Dans son étude annuelle, le TT Club et BSI Screen Intelligence ont aussi épinglé l'inflation élevée comme l'un des principaux moteurs des nouveaux schémas de « criminalité » sur les cargaisons. La croissance des vols de produits alimentaires de 16 % à 24 % au niveau mondial, y compris l’alcool, est un indicateur. Les pays les plus touchés sont le Mexique, les États-Unis, l'Afrique du Sud, l'Allemagne et l'Italie.

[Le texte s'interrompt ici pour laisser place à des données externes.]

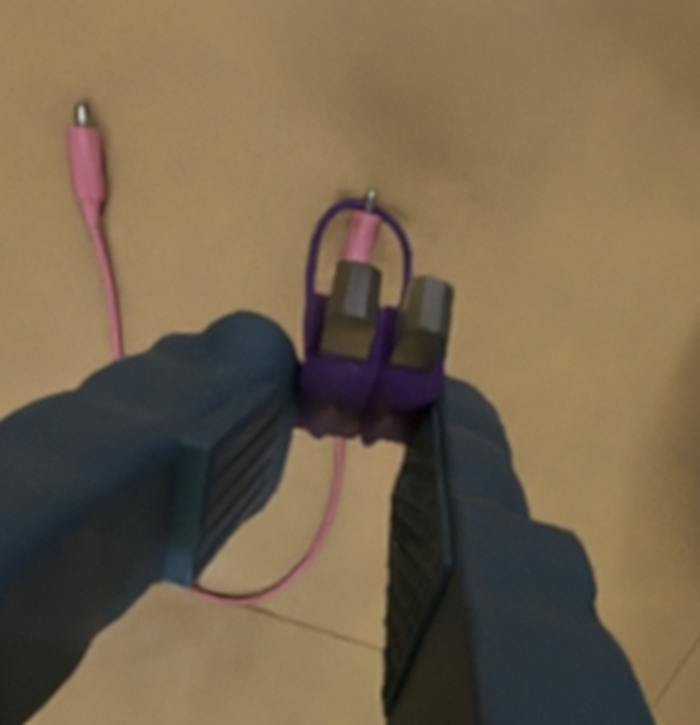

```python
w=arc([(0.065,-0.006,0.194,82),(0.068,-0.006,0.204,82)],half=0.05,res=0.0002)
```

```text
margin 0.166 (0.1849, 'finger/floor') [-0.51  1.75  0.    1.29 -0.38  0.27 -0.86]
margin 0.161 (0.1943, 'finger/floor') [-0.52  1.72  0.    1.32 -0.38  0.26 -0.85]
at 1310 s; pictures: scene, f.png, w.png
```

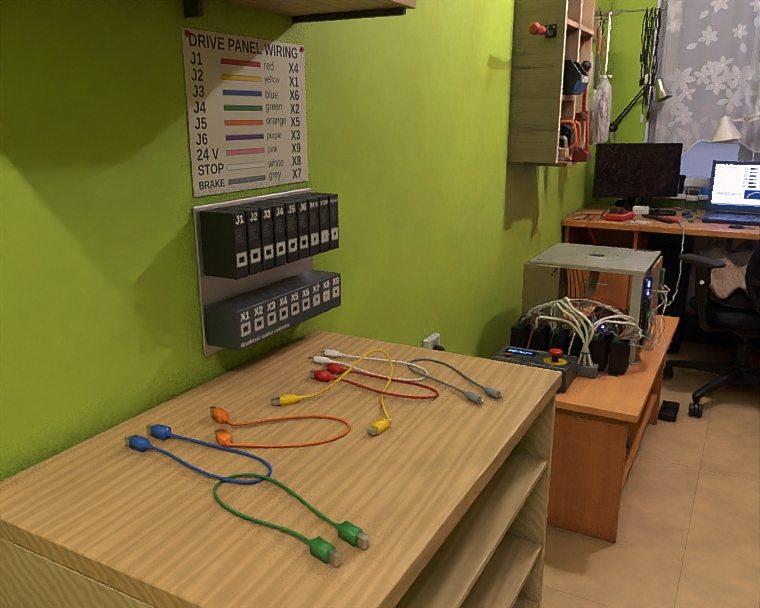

Des données qui recoupent aussi ceux d’Allianz.
« Le vol de marchandises est un problème qui coûte aux entreprises des dizaines de milliards de dollars chaque année et qui peut perturber considérablement d'importantes chaînes d'approvisionnement, depuis les produits pharmaceutiques jusqu'aux semi-conducteurs », indique Tony Pelli, directeur des pratiques chez BSI.
Le professionnel note ainsi une augmentation des vols d'huile d'olive dans les pays d'Europe du Sud à la suite de mauvaises récoltes record et d'une augmentation rapide de la valeur de l'huile, comme en témoigne le prix de détail enregistré dans les rayons des supermarchés.
Les navires, nouvelles cibles flottantes
Cette année risque d’être plus agitée. Depuis novembre, date des premières attaques contre les navires marchands, plus de cent navires ont été pris à parti par la faction houthie du Yémen, qui a plutôt bien réussi à perturber la navigation marchande par le biais de points d'étranglement maritimes stratégiques.
« Le transport est devenu une cible toute désignée pour les terroristes ou les milices qui veulent frapper l’opinion publique et bouleverser les marchés mondiaux. La guerre en Ukraine et les attaques en mer Rouge ont également mis en évidence la menace croissante des drones sur la navigation commerciale. Ces engins sont relativement bon marché, faciles à fabriquer et difficiles à neutraliser sans une forte présence navale », soulève le capitaine Rahul Khanna.
En février 2024, les États-Unis ont déclaré qu'ils avaient détruit un sous-marin sans pilote (UUV) et un navire de surface sans pilote (USV) dans les zones du Yémen contrôlées par les Houthis. C'était la première fois que les Houthis utilisaient un UUV depuis le début des attaques.
« Il est très difficile pour un navire de se protéger contre les attaques de drones », ajoute le capitaine Nitin Chopra, consultant principal en risques maritimes. « Les gardes armés faisaient partie de la solution contre les pirates somaliens dans le passé, mais la navigation commerciale ne peut pas faire grand-chose contre les attaques de missiles guidés et les drones ».
Risques liés au détournement des navires
Pour éviter ces zones, les exploitants de navires peuvent envisager d'autres itinéraires plus sûrs, mais ces options ont souvent un coût matériel et immatériel.
Allianz alerte sur les impacts quant à la sécurité en mer et à l’environnement : « les vents et l’état de la mer pourraient mettre à l’épreuve les petits navires naviguant d’ordinaire dans les eaux côtières. En cas d’incident impliquant de grands navires, les moyens tels que des ports de refuge adaptés ou des opérations de sauvetage complexes pourraient être difficilement disponibles ».
Quant à l’aberration écologique, le déroutement des porte-conteneurs depuis le canal de Suez vers le cap de Bonne-Espérance provoquerait, selon Allianz, une hausse de 70 % émissions de gaz à effet de serre pour une rotation entre Singapour et l’Europe du Nord. L’évitement de la mer Rouge a déjà été cité comme la principale cause de la hausse de 14 % des émissions de carbone dans le transport maritime de l’UE au cours des deux premiers mois de l'année.
Les mentalités évoluent
Dans un contexte de perturbations allant de la guerre commerciale entre les États-Unis et la Chine à l'impact de la pandémie sur la demande, en passant par des instabilités régionales, les concepts de reshoring et de friendshoring gagnent du terrain signalant une transformation sur la façon dont les risques liés à la supply chain sont perçus et gérés. Sans doute avec d'autres aléas sous-jacents.